疾走する275GTB/C。Cはコンペティツィオーネの意味。美しいサイドビューにスクーデリア・フィリピネッティの文字が映える広いキャビンは仕立ても素晴らしい。細いAピラーと広いグラスエリアのおかげで視界も良好だ



最後のレースワージーなロードカー
10月のよく晴れた日、カリフォルニア州モンテレー半島のとある場所にそのGTB/Cはやってきた。公道とサーキットをそれなりのペースで走らせることができるという願ってもないチャンスである。私はこれまでドライブしたことのある他の275とどう違うのか興味津々だった。 

私が最初に運転した275は正確にいえば275と呼べるものではなく、275の4カム・エンジンを積んだデイトナの2番目のプロトタイプであった。もっとパワフルになった量産型デイトナとくらべると110mph(約176km/h)以上で俊敏さに欠けるきらいはあったが、一般路ではかなりしなやかで、なかなかクールなフェラーリであった。次に体験したのはもっとも価値が高いとされるNARTスパイダーで(なにしろ2台しか作られなかったアルミボディのNARTスパイダーのうちの1台なのだから)、67年セブリングで17位完走という実績のほかに『ロード&トラック』の表紙を飾ったり、あのスティーヴ・マックイーン主演の映画『華麗なる賭け』の何シーンをも飾ったという栄誉ある車だ。その次が私のお気に入りの一台。その理由はアルミボディと4カム・エンジンの組み合わせが、250GTOに近い運転感覚(80%といったところか)を、8%ほどの価格で味わわせてくれるところにある。そのあと乗ったのが、ロングノーズのアルミボディに6連キャブ付きの2カム・エンジン搭載車だ。当時は駆動系に手を加えていたため、ドライブトレーンにバイブレーションが発生していたのが残念だったが、その後標準の4カムに戻され、整備もきっちりされた結果、いまでは非常に好ましい一台になっている。

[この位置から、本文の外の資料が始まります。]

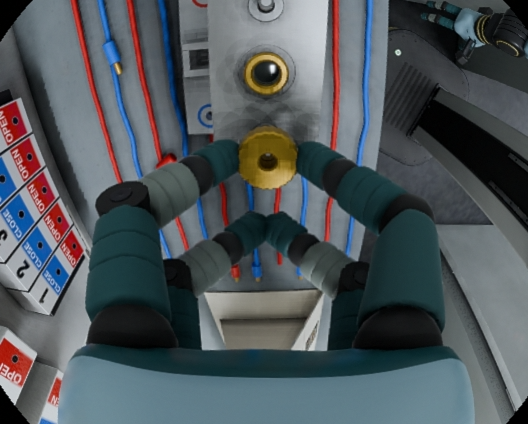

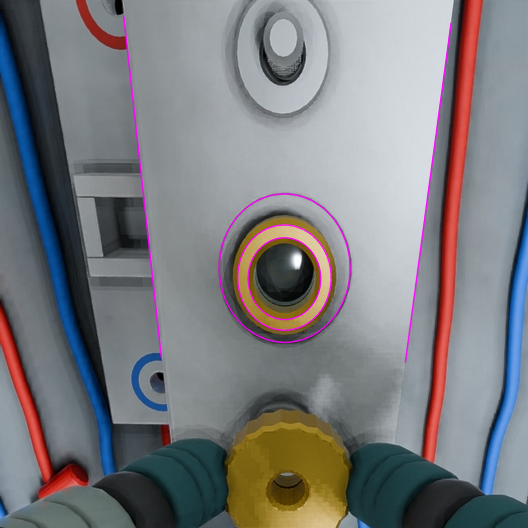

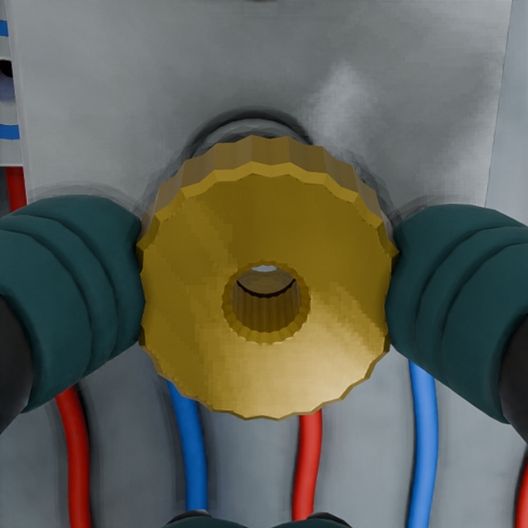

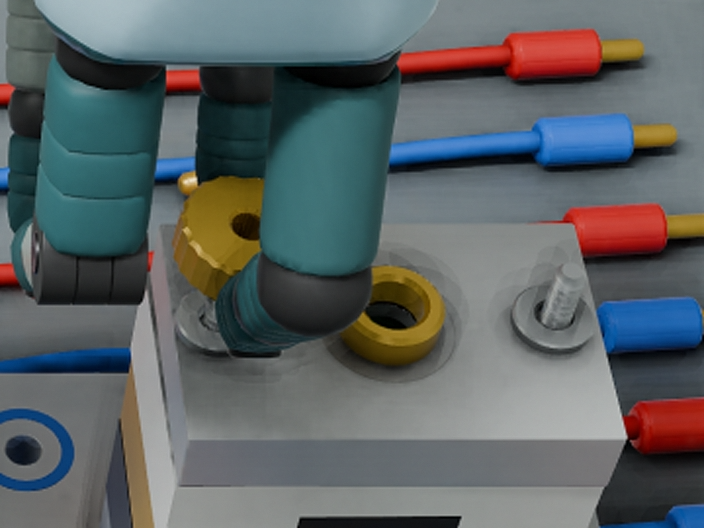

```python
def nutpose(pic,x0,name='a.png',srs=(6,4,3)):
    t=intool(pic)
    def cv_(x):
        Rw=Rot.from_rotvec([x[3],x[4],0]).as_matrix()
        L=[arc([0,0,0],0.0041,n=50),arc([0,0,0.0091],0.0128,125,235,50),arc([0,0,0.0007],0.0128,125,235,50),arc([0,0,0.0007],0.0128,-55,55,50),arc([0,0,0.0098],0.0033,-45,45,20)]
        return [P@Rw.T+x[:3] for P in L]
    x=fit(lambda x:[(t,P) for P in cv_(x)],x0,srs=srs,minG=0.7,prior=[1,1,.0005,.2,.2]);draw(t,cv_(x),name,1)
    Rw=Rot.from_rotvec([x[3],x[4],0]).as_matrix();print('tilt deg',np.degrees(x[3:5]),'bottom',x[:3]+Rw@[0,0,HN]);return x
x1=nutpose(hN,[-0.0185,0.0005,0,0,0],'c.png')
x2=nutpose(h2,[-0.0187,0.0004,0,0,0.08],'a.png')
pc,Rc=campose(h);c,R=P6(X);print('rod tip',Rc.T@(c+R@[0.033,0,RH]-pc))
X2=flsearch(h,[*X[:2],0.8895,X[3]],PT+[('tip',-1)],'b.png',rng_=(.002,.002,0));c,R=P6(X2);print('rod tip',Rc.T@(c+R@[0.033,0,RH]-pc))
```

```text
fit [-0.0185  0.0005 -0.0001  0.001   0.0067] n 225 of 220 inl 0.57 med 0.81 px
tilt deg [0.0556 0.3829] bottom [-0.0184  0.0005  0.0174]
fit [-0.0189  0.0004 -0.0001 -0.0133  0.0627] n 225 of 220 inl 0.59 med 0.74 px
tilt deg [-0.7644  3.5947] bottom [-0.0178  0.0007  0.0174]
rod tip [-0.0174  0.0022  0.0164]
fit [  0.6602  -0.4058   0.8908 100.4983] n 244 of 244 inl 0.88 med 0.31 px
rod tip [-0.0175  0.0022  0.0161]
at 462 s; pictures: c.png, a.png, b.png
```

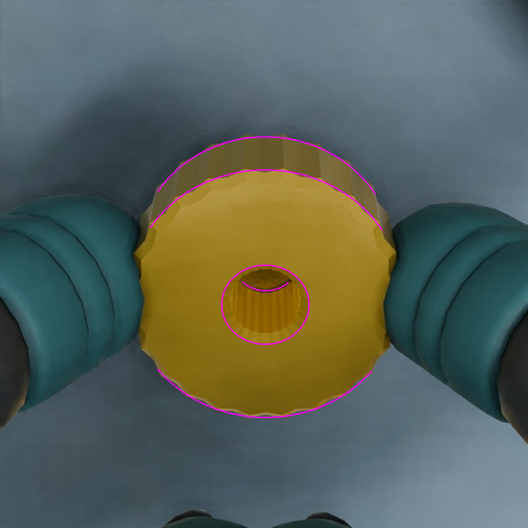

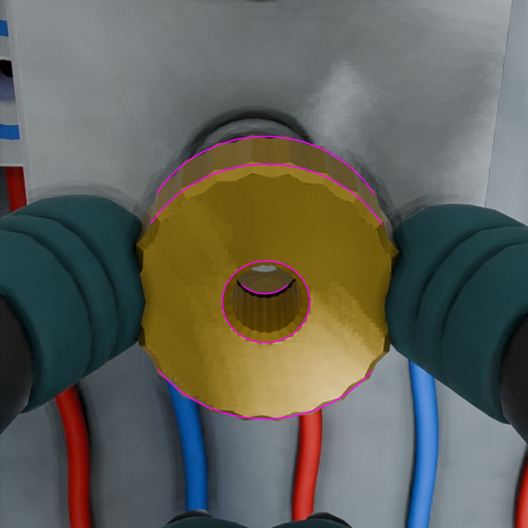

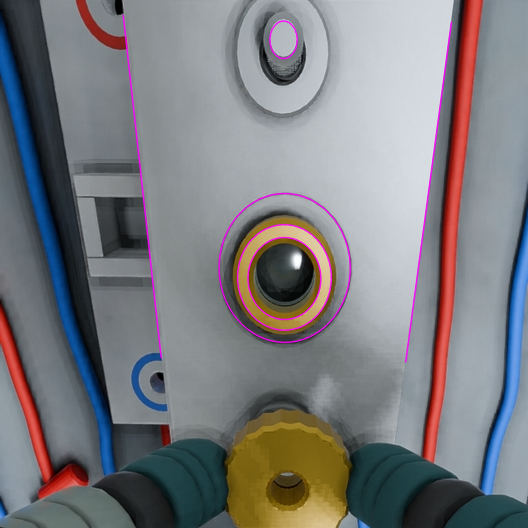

275が素晴らしいのは、それを手にした最初の日から、加速、ブレーキ、コーナリングのどれをとっても優れた運動性能を味わわせてくれるところにある。それは別次元の軽さによるものだが、コンペティションカーとしての高い完成度あって初めて可能になったものである。私は09079独特の得もいわれぬ感覚を、じつは乗る前から感じていた。ラグナセカに向かう途中の公道で、後方の別の車から見たときだ。女優やスポーツウーマン、ファッションモデル、あるいはセレブから好きなひとりを選ぶとき、きっとヒップの格好よさは重要なポイントだろう。このフェラーリのお尻も同じだ。少しだけ外に張り出したリアフェンダーの引き締まったふくらみに、私は追いかける車の中からすっかり見惚れていたのだ。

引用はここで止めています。